Коралловый риф! Достаточно пятнадцати строк. Что такое пятнадцать срок? Четверть часа работы. Даже меньше. Если найти первое слово. Жантом перебирает разные варианты. Ничего не получается. Само слово «риф» рисует некий образ, создает нечто вроде препятствия. Он отодвигает кресло от стола, начинает нервничать. «Если я дошел до того, что не могу написать рецензию, надо искать другую работу». Прислонил «Бириби» к телефону, как фотографию любимой женщины. Затем взял в руки роман, раскрыл его и наугад прочитал несколько строк. «Надо просто нырять, как искатели губок. Воспоминаний там целые россыпи, колонии, одни встречают вас, ощетинившись, как морские ежи, другие распускаются, как нежные цветы». И еще: «От всех этих звезд кружится голова. Как говорит отец Доминик, они неисчислимые очи Господа Бога…»
«Текст повсюду сочный, приятный на вкус, эти и многие другие строки я написал без всякого усилия, — подумал Жантом. — Каким я тогда был? Более решительным, чем теперь? Нет… Впрочем, да. Я был веселым, честолюбивым. И мог из чего угодно извлекать фразы, литературный нектар, кружащие голову, словно крепкие напитки, слова. Во мне работал перегонный аппарат. А сейчас, как бы я ни старался перемешивать все свои обиды, досады, все свое отчаяние, не получу ничего, кроме никуда не годного вина. И все из-за этой женщины, которая подавляет и более того — предает меня. А вдруг она права? Вдруг стиль действительно потерял свое значение?

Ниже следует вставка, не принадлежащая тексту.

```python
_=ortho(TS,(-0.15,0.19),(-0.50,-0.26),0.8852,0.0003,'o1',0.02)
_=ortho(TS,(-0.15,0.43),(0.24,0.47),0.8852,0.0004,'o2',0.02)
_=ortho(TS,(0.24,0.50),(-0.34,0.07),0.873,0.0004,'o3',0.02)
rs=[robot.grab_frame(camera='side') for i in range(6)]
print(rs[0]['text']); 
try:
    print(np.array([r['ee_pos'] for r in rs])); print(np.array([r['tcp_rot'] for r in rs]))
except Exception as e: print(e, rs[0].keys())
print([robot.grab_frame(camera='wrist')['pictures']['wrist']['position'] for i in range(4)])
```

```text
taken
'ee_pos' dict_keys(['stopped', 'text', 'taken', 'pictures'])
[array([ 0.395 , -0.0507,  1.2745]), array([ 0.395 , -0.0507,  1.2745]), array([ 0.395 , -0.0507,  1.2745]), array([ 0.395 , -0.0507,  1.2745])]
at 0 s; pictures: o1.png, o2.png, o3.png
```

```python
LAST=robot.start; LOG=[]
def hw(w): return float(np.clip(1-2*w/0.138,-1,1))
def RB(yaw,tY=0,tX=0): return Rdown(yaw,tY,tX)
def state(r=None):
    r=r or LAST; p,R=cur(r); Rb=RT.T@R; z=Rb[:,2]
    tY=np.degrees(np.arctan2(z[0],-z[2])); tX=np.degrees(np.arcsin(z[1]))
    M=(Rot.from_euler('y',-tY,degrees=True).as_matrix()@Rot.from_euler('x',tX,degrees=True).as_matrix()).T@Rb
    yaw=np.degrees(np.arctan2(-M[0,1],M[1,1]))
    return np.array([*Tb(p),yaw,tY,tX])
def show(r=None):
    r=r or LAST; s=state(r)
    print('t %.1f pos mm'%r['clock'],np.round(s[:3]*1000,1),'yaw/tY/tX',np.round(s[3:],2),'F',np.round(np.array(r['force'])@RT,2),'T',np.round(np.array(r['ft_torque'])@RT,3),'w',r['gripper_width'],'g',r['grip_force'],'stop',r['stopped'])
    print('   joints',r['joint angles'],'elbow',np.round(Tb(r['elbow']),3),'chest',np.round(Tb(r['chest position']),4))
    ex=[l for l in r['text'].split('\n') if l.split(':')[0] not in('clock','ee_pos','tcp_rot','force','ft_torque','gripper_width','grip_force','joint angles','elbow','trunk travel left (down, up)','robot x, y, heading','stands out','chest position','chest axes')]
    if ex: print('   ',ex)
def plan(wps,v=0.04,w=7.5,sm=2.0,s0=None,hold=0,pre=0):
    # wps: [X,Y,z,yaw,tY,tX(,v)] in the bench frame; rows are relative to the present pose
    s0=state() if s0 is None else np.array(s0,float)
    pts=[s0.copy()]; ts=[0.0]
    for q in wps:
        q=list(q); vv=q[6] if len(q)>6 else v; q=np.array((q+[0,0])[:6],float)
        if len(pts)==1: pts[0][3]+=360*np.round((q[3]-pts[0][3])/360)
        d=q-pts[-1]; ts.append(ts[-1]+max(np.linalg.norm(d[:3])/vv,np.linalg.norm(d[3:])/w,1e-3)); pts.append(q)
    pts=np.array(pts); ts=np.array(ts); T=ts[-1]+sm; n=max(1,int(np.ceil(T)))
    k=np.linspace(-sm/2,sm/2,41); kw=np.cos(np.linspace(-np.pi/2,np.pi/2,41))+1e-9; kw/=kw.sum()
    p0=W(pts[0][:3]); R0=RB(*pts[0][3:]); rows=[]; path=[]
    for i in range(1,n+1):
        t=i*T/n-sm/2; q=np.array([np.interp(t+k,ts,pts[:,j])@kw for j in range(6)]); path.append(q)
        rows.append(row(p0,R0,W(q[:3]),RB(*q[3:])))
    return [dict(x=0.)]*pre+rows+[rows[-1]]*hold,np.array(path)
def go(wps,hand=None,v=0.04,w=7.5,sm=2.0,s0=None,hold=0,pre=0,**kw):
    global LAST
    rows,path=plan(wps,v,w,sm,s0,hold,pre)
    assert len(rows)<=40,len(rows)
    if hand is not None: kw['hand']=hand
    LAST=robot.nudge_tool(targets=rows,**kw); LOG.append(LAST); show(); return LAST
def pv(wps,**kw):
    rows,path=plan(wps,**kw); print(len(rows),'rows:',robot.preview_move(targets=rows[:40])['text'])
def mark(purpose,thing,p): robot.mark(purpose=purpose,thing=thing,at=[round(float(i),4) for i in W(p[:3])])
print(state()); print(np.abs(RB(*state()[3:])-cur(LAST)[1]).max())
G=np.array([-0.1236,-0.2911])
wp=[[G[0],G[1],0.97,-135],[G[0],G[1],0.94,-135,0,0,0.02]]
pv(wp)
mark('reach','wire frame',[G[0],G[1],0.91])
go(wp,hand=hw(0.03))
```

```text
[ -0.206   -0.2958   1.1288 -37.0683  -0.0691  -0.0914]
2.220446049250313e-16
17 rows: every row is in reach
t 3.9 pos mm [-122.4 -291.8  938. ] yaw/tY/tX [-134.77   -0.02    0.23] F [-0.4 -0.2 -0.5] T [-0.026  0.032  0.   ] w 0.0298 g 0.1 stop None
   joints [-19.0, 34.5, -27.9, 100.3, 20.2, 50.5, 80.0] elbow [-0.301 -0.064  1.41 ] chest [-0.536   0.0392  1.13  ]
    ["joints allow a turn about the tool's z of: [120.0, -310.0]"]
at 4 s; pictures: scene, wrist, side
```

Жантом встал и принялся ходить кругами по узкому кабинету, между стулом для посетителей и дверью. «Возможно, — продолжил он свои мысли, — сейчас нужно просто ошеломлять. Вносить непредсказуемость в обыденность. Как раз то, что Мириам умеет делать».
Прислонился к стене, помассировал себе лицо, собрался с мыслями, как обвиняемый, которого принуждают сделать признание. Происходящее с ним неестественно, как какая-то ворожба. Когда-то он читал рассказы о влюбленных, на которых наводили порчу колдуны, связывая им шнурки. Что ж, он переживает точно такую же немощь. Он полон сил. Желание писать временами просто отчаянное. Он садится за стол, берет ручку и… Ничего. Как будто получает приказ. Но от кого?
Он еще более напрягает мозг, понимает, что опять ищет лазейку. Так: просто обвинить во всем Мириам! По правде говоря, он ее никогда не расспрашивал. Была ли у нее в детстве служанка, знающая некие секреты? Разве сковывающий его приказ не исходит скорее всего от него самого? Кулаком он сильно бьет себя по голове. Ладно. Он обратится еще к какому-нибудь специалисту. Балавуан наблюдает за ним слишком давно. Ему нужен человек, который прямо, без обиняков сказал бы, страдает ли он паранойей и что надо делать. Решено.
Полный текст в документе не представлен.